Deere is not a pure agriculture play, as it also sells construction equipment. Ag equipment accounts for nearly 80% of sales, DeMaria says.
The company expects its agricultural unit's sales to grow by 7% to 9% next year. But analysts say Deere tends to offer conservative guidance and may be understating its prospects. Deere guidance suggests roughly $4.90 in 2011 earnings. Sterne Agee's De Maria, for example, thinks earnings could be $5.85.
Just under 80% of sales of CNH, whose equipment bears the familiar farm logos of Case and New Holland, are in ag equipment. Duluth, Ga.-based Agco, on the other hand, is a pure play for aggie believers.
Agco also seems to be in the right markets at the right time. It has a solid presence in Brazil, a strong growth area. And it's also a major player in Europe, where growth has been slow.

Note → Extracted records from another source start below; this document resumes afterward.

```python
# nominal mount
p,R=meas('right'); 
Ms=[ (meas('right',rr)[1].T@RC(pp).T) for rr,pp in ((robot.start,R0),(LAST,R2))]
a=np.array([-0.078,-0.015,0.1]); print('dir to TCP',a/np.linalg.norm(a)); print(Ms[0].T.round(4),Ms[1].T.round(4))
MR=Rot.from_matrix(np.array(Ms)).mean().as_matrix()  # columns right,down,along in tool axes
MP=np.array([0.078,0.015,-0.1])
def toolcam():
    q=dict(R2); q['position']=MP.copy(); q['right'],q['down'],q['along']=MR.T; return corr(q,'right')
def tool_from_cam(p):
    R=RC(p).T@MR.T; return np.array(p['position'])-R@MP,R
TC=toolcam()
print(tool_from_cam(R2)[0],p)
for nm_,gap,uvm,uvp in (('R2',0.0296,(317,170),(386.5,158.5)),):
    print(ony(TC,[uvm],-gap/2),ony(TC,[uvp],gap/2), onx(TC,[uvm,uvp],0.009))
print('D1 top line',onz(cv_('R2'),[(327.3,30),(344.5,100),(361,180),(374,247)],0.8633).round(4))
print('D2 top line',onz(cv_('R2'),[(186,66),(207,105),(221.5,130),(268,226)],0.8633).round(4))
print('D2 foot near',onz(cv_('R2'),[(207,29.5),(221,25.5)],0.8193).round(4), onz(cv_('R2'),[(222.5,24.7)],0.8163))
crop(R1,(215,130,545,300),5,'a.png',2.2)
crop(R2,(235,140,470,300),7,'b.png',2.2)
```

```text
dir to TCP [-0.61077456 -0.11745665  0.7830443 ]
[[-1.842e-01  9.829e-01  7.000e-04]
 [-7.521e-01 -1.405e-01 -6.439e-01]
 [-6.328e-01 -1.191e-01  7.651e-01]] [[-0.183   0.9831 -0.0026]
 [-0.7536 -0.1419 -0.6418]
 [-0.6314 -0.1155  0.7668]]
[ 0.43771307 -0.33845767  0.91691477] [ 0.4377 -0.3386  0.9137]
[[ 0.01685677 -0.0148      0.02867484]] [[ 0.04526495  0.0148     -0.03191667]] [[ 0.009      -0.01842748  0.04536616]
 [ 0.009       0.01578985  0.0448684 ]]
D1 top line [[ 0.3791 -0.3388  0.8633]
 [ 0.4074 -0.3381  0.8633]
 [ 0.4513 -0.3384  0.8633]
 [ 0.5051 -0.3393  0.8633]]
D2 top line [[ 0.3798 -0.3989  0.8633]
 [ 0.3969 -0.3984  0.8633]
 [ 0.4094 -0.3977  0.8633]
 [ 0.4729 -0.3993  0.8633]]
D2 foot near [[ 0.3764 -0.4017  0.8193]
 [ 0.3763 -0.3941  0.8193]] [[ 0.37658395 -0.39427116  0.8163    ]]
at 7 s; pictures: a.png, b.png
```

But Volkmann notes that there is significant "pent-up replacement demand" in Europe. Since Europe represents roughly 60% of Agco sales, it has much to gain from revived spending there.
"They have a solid position in Europe, where business is starting to get better," DeMaria said.
In the growing equipment markets of South America, machinery to harvest sugar and cotton are doing especially well. "Supply and demand for cotton and sugar cane have been out of whack," DeMaria said. Both Deere and CNH have sugar cane harvesters that have been selling well, he adds.
Beginning next year, equipment manufacturers will have to meet tougher new emissions standards. The pollution-fighting regulations will be phased in over a number of years. Analysts expect manufacturers to raise prices in hopes of passing on the added costs. This could be contributing to some advance buying to beat the higher prices in coming years on the lower-emissions machines.
Eli Lustgarten, an analyst at Longbow Research, sees "a cumulative 12% to 14% impact over multiple years" as the tighter standards are phased in. But he believes farmers will not back off buying pricier equipment.
"That's a head wind you'll have to deal with, but the farmers will be able to afford it," he said.
Healthy Crop Prices
Lustgarten is also confident that the good times in farmland will not swiftly reverse. For one thing, he says, crop prices should stay high even if growing conditions improve. The bad weather may have temporarily tightened supply, but heightened demand is the chief factor in strong prices.
Good weather will be needed next growing season just to "maintain stability" in prices, Lustgarten says.
"We're looking at materially higher prices for crops going forward," he said.
This should continue to bring in strong profits for farmers around the world. "We're looking at multiple years of strengthening farm income — and not just in North America," Lustgarten said.